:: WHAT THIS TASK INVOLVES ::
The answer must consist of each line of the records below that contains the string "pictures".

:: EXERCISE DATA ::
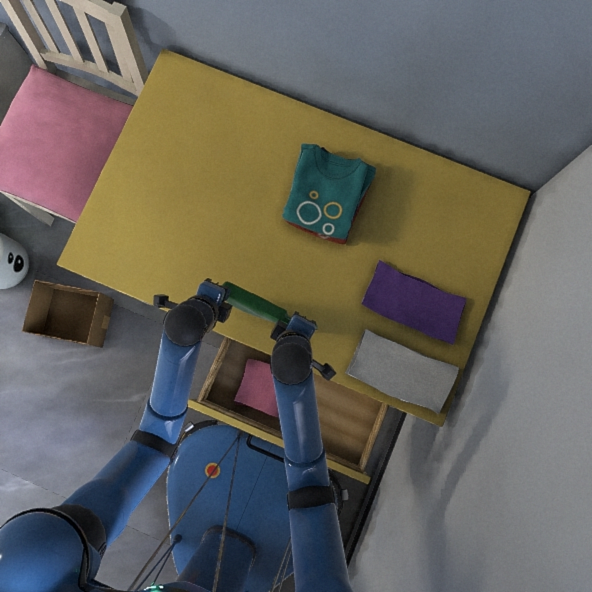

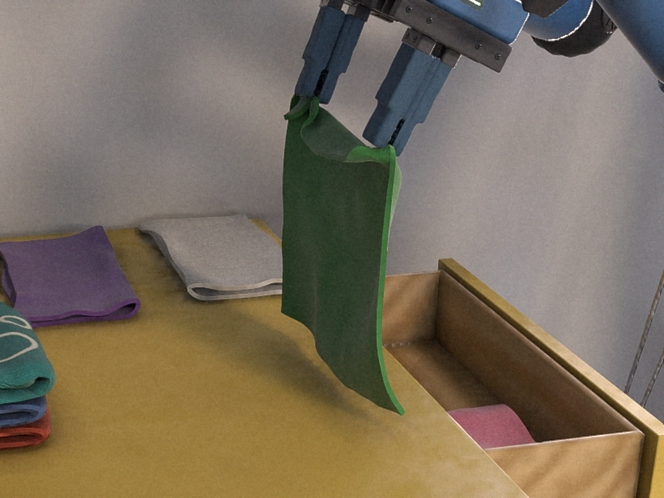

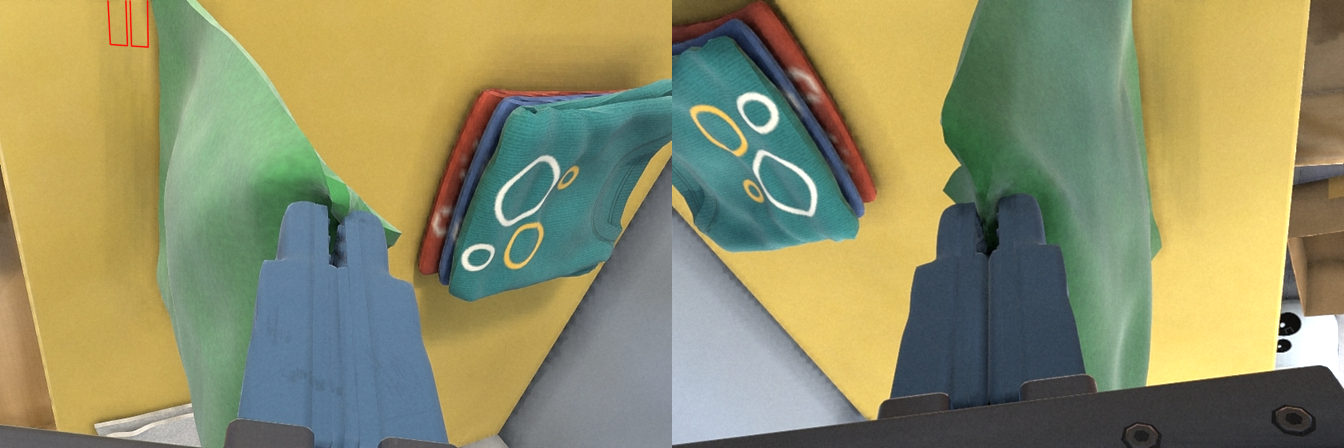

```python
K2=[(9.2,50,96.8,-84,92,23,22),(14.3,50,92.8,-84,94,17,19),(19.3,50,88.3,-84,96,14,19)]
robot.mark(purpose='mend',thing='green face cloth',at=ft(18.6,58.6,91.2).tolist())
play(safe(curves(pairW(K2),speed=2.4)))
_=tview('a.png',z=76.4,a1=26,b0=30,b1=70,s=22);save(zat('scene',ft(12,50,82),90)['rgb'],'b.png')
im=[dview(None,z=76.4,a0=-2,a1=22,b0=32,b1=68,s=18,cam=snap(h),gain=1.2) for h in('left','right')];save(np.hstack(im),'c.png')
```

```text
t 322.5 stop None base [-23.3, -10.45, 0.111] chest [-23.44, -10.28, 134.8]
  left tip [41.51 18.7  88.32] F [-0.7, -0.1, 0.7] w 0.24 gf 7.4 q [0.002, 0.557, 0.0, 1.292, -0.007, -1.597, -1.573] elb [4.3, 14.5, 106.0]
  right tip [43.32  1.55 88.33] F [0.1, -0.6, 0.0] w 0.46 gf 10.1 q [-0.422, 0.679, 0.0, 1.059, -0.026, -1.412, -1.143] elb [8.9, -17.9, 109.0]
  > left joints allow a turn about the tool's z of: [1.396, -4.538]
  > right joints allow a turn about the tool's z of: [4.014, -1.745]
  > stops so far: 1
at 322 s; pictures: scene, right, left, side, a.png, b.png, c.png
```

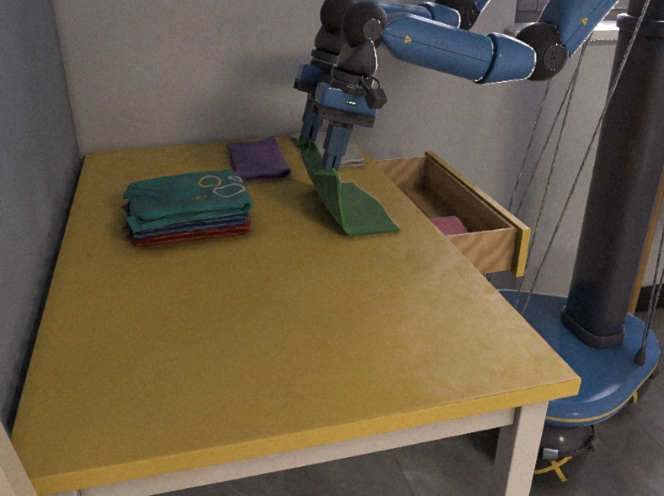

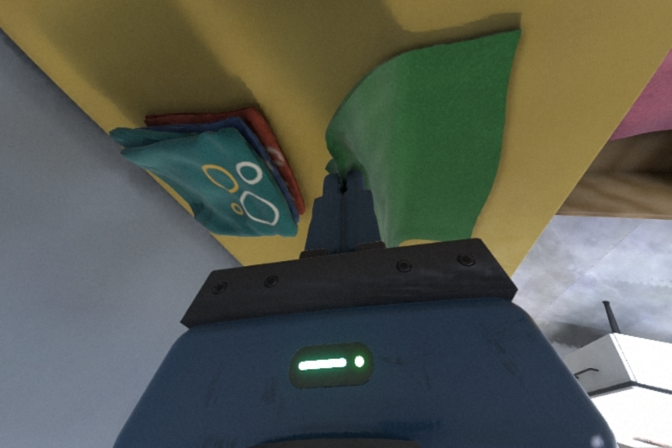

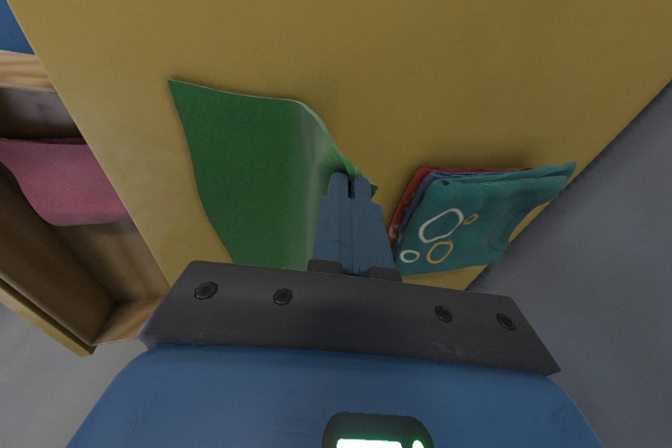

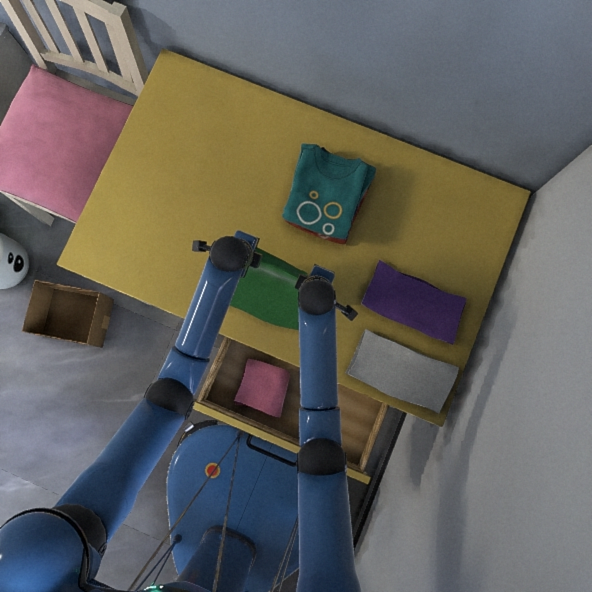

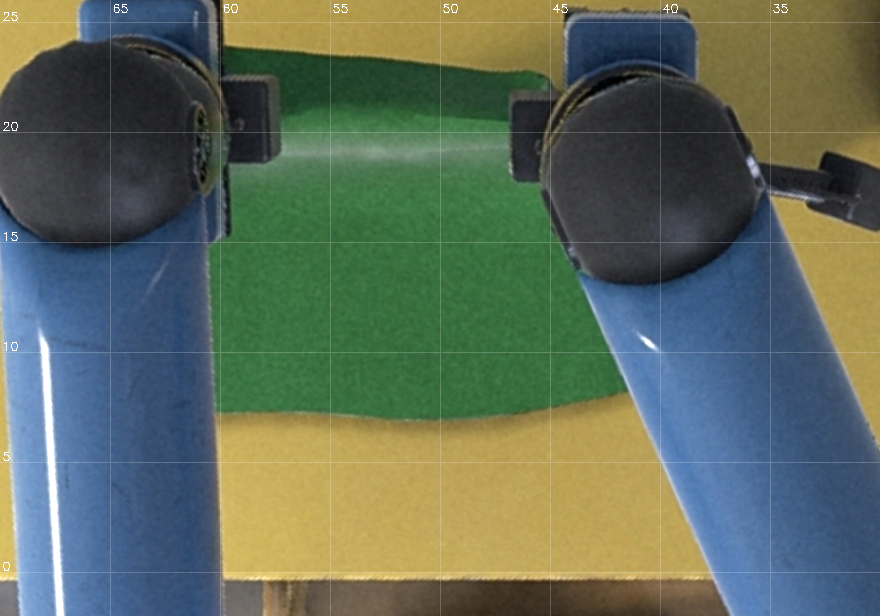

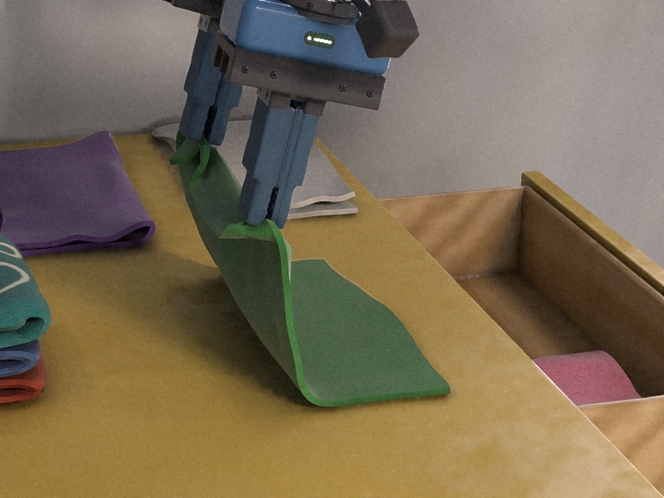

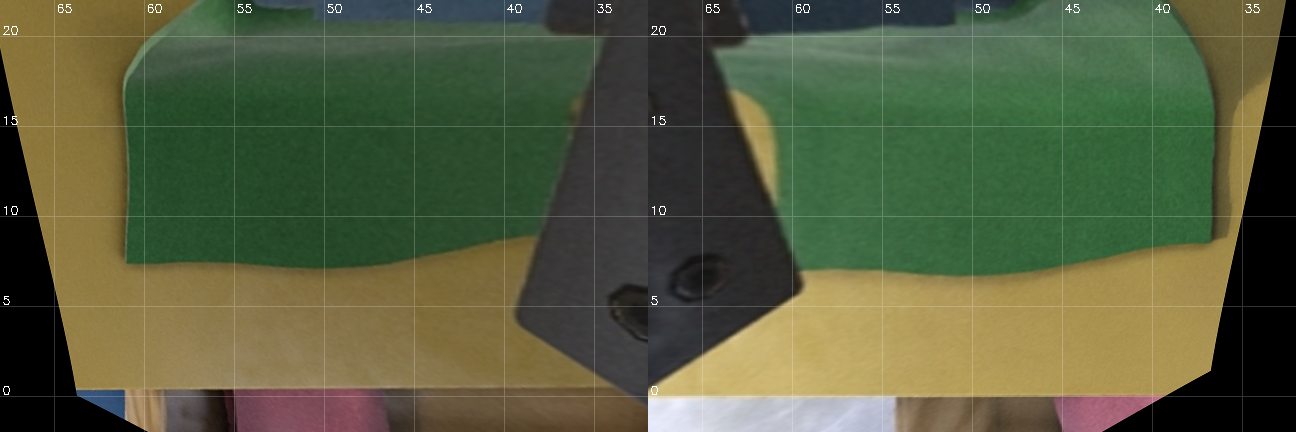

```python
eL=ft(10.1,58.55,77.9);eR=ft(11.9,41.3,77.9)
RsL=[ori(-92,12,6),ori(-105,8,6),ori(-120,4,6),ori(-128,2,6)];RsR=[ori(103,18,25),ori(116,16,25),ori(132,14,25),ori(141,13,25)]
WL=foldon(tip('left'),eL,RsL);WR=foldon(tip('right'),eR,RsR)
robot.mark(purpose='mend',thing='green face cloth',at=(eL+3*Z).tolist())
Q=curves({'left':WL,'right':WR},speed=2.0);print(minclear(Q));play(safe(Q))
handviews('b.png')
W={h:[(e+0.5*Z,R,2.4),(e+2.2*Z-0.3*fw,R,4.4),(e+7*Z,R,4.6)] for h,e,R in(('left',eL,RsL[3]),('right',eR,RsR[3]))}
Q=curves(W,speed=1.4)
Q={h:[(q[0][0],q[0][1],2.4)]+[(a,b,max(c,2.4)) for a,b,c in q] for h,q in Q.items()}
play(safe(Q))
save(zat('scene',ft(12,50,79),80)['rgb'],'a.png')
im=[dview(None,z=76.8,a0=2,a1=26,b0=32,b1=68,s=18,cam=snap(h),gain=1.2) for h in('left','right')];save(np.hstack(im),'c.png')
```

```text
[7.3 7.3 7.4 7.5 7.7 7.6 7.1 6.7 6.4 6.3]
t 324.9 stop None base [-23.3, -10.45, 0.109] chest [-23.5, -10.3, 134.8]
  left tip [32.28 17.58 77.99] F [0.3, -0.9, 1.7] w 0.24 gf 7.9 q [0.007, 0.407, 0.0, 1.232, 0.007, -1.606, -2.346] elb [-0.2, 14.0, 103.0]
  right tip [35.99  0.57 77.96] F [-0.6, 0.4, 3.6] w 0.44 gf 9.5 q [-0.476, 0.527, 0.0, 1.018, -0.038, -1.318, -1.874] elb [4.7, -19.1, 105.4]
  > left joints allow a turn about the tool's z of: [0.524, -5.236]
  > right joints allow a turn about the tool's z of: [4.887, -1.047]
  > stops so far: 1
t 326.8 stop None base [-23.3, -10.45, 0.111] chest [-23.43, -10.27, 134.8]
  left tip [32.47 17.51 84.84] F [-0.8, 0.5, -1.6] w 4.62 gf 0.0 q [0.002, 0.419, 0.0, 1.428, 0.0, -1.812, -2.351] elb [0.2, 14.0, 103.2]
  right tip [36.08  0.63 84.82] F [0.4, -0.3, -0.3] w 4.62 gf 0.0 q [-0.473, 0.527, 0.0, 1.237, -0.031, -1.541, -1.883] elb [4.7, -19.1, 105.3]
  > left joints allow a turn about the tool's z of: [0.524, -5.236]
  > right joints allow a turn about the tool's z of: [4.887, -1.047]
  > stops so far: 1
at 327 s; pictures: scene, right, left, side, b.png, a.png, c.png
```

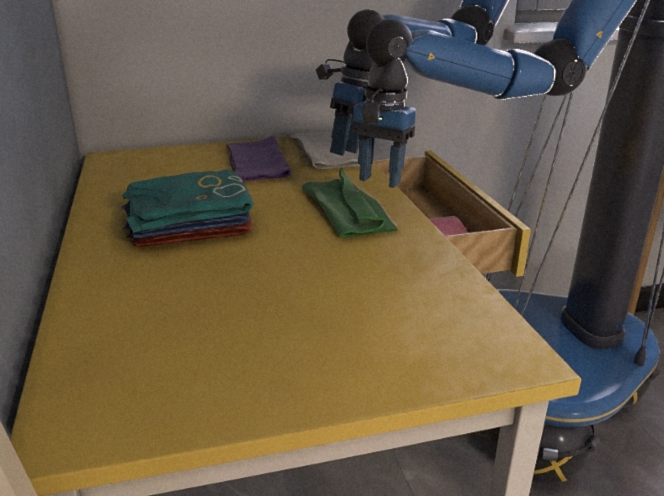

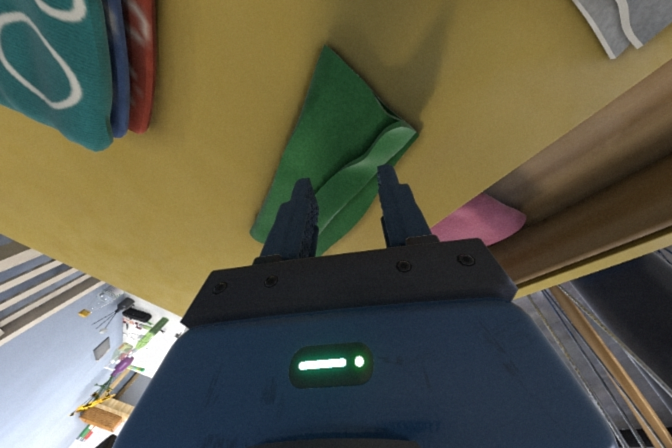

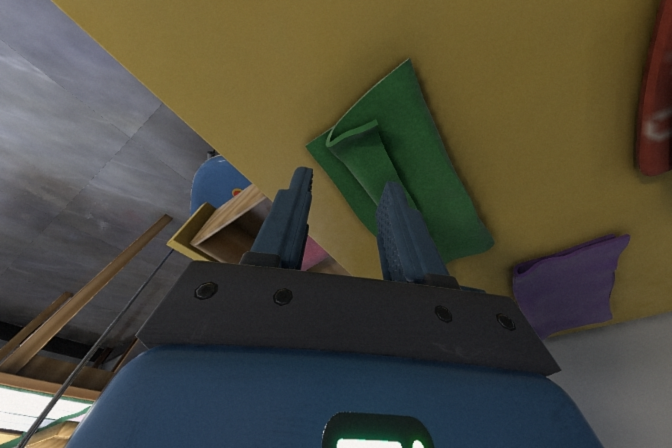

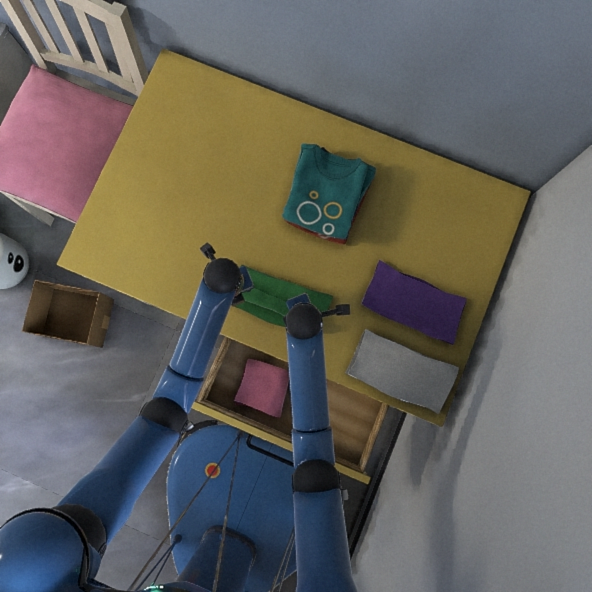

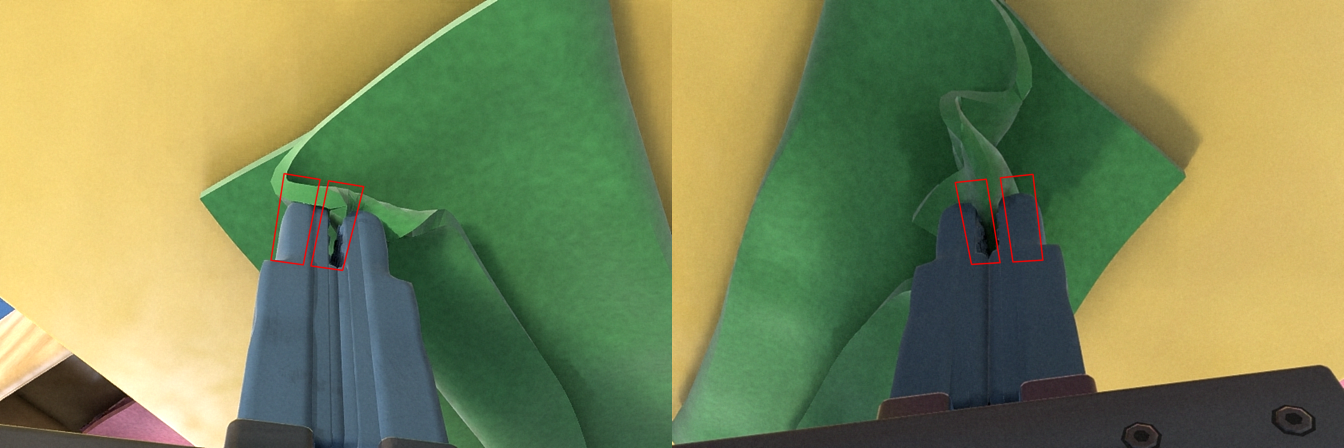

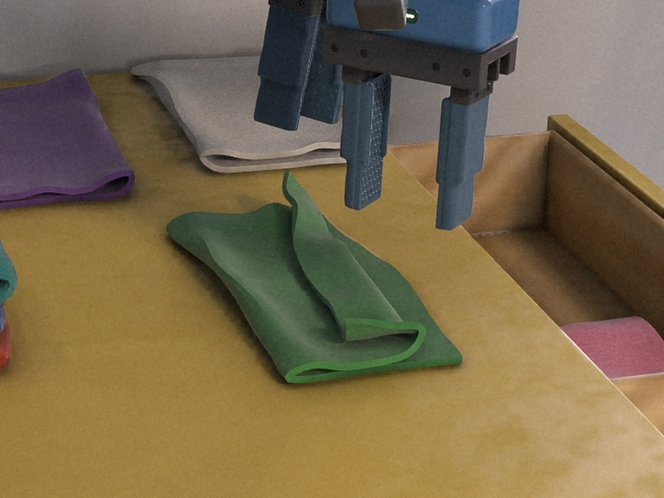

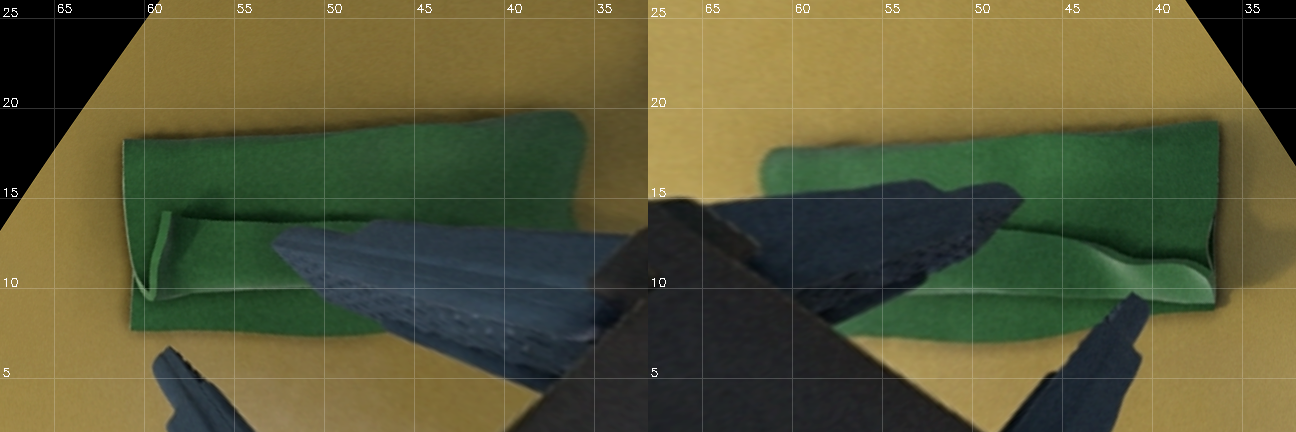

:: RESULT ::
at 322 s; pictures: scene, right, left, side, a.png, b.png, c.png
at 327 s; pictures: scene, right, left, side, b.png, a.png, c.png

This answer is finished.